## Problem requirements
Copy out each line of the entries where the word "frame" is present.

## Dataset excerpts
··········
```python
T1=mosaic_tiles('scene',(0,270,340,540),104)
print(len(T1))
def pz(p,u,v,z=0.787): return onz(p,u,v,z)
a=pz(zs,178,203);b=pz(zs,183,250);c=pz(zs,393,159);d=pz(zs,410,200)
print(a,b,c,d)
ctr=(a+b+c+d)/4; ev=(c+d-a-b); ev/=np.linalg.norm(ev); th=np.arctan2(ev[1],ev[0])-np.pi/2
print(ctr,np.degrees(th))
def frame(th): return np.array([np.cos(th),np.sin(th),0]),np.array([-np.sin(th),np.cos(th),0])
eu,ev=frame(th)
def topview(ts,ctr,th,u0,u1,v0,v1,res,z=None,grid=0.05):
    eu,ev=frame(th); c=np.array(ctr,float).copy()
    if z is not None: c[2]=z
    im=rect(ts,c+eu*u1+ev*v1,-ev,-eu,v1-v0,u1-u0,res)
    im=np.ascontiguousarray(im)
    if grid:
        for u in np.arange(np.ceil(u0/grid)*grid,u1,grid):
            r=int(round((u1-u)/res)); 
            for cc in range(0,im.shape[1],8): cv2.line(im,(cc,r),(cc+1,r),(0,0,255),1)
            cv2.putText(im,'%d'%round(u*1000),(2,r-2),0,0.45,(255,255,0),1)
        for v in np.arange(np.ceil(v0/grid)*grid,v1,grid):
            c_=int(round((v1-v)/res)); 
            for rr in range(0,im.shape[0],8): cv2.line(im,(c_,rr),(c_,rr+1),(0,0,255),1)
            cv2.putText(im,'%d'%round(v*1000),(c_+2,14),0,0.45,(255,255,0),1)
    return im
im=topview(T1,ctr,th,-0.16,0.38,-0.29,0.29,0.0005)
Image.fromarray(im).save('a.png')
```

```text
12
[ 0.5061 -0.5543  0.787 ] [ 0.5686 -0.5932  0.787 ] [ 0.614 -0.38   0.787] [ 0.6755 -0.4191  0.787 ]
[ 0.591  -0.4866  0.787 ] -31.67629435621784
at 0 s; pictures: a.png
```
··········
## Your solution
def frame(th): return np.array([np.cos(th),np.sin(th),0]),np.array([-np.sin(th),np.cos(th),0])
eu,ev=frame(th)
    eu,ev=frame(th); c=np.array(ctr,float).copy()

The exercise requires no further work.